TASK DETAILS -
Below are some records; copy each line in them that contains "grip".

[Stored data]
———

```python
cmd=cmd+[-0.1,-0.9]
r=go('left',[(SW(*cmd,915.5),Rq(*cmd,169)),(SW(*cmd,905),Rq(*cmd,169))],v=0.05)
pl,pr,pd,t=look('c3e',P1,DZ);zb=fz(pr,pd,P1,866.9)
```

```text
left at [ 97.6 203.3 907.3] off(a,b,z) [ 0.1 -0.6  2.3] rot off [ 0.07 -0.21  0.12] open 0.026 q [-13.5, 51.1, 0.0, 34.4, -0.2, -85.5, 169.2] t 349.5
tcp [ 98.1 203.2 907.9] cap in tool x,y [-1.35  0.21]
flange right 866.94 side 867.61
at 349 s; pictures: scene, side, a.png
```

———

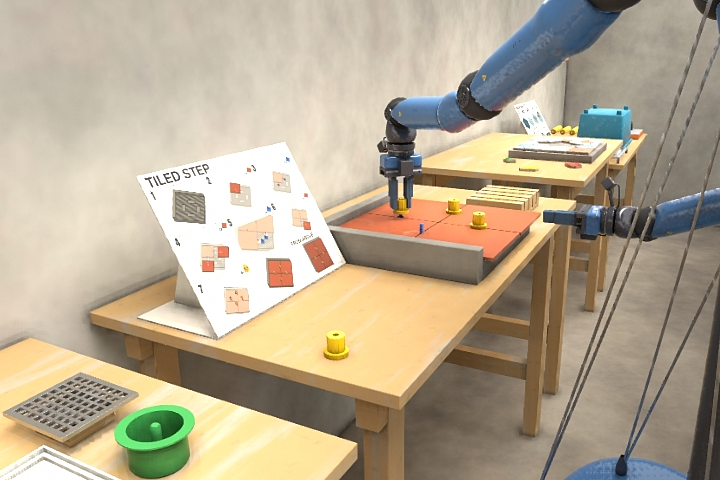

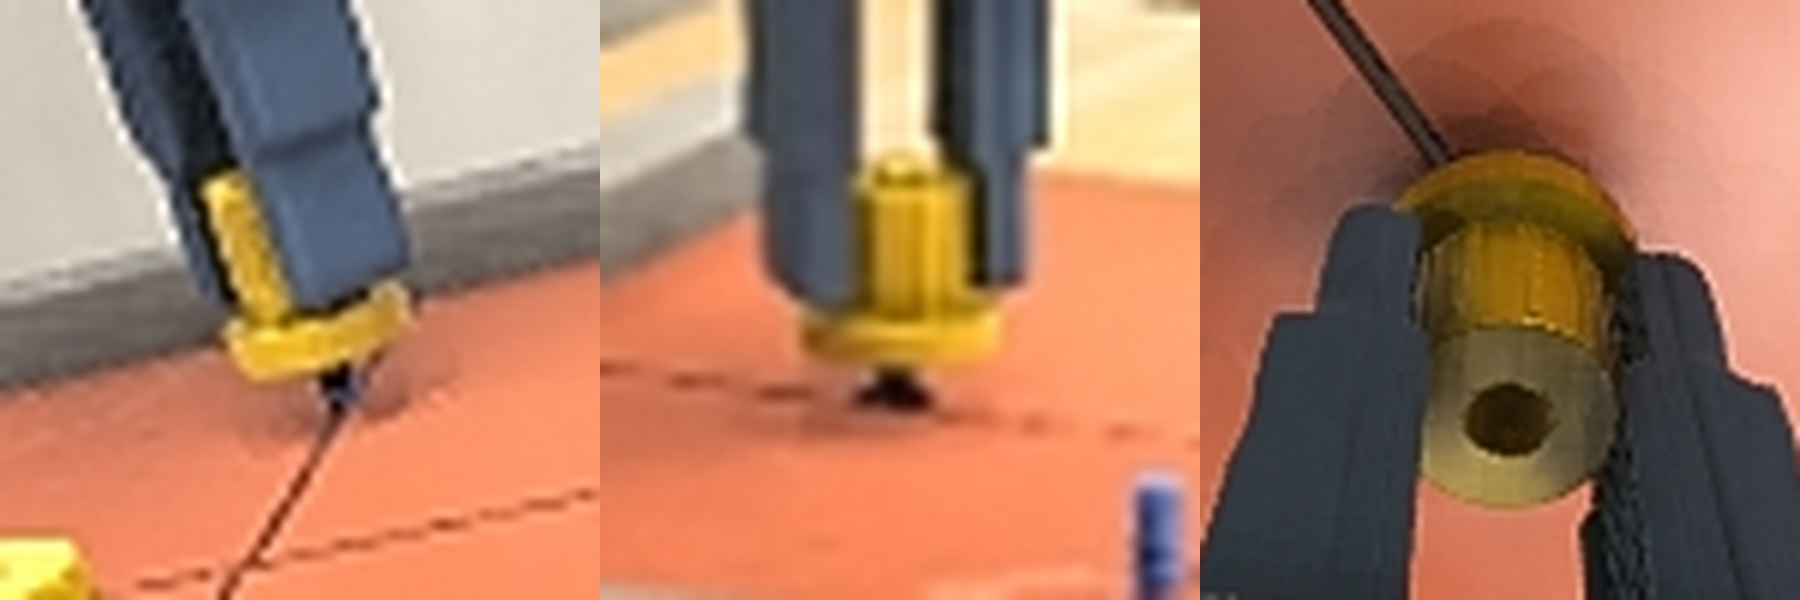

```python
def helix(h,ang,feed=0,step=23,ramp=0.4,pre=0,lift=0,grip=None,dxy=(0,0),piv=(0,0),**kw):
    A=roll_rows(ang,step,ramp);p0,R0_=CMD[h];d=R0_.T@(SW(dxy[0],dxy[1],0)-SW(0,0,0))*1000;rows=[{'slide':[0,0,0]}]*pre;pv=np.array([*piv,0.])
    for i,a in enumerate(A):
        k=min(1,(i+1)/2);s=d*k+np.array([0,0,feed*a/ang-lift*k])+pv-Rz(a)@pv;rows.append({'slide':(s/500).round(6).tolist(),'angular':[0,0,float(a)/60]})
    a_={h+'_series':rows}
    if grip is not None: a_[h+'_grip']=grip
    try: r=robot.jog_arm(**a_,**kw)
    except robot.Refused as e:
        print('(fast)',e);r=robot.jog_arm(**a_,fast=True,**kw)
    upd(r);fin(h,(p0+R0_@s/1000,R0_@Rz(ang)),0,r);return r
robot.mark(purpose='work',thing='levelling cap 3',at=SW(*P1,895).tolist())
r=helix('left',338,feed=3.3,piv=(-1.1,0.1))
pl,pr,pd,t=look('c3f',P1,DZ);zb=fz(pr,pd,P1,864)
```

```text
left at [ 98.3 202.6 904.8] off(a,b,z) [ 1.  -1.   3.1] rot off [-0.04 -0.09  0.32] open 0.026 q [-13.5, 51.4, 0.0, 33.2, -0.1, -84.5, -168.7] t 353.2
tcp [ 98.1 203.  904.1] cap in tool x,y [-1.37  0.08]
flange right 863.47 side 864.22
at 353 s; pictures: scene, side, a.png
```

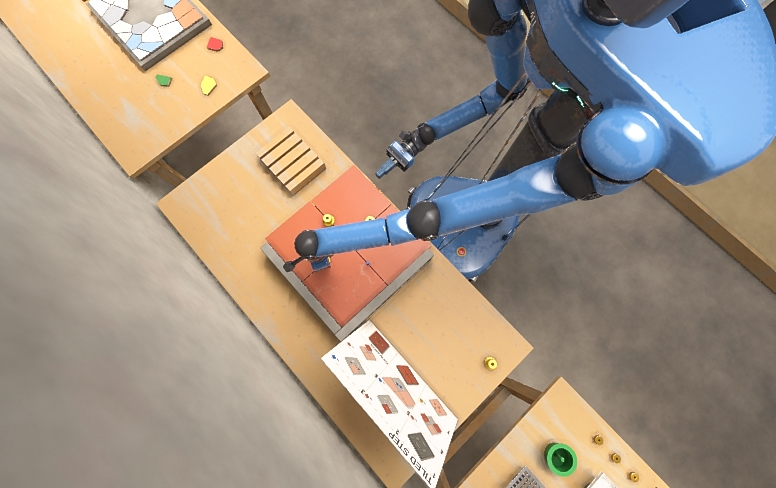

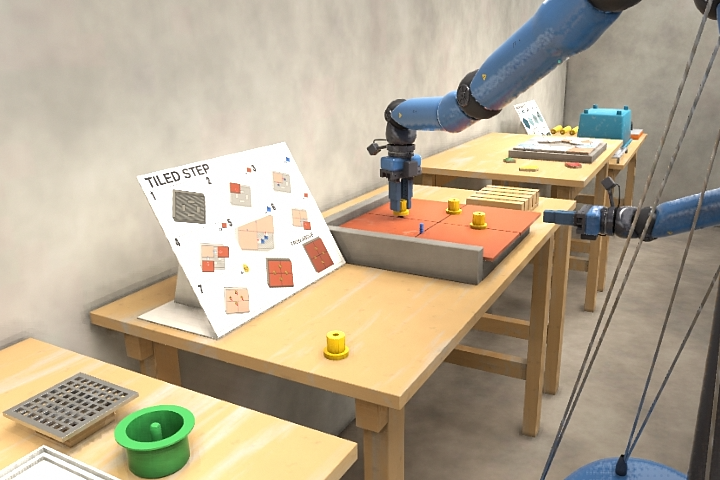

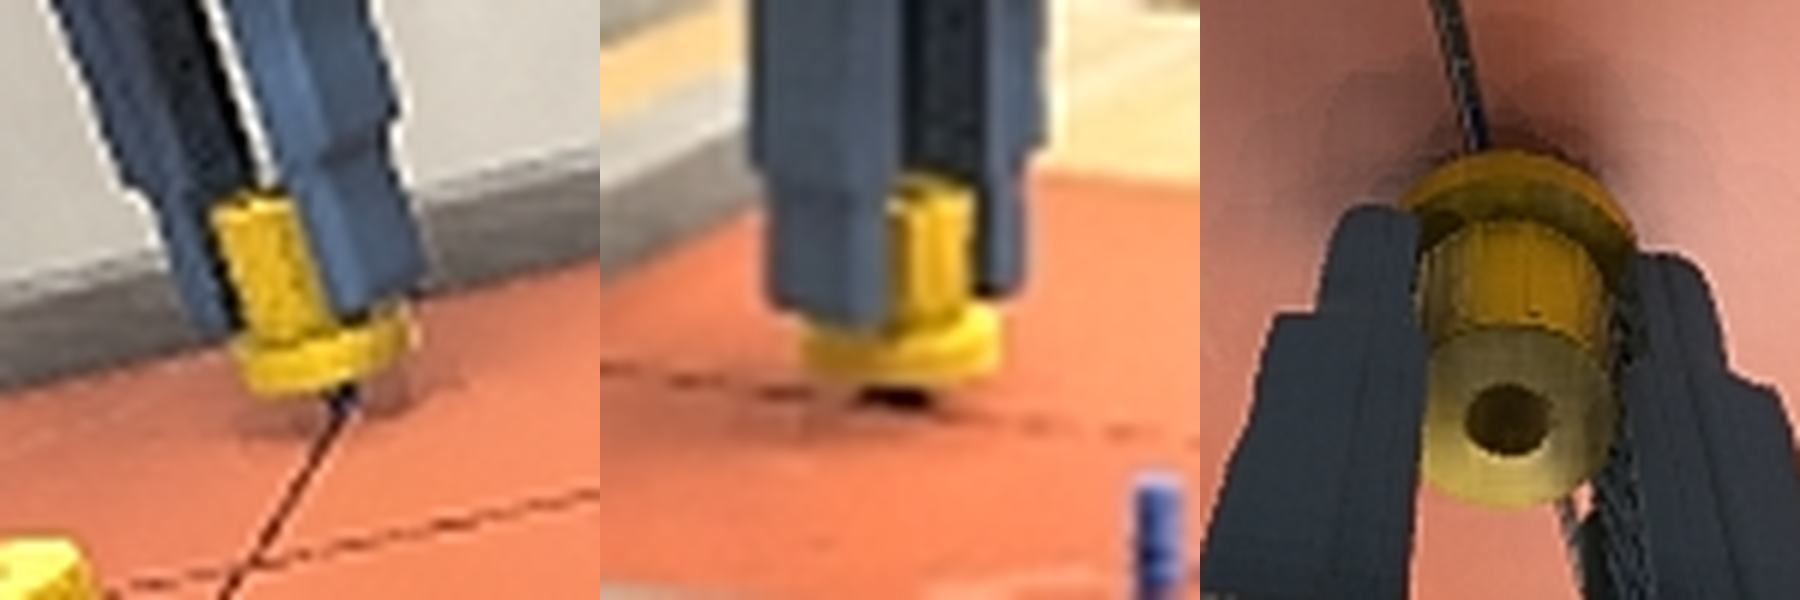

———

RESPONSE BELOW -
def helix(h,ang,feed=0,step=23,ramp=0.4,pre=0,lift=0,grip=None,dxy=(0,0),piv=(0,0),**kw):
    if grip is not None: a_[h+'_grip']=grip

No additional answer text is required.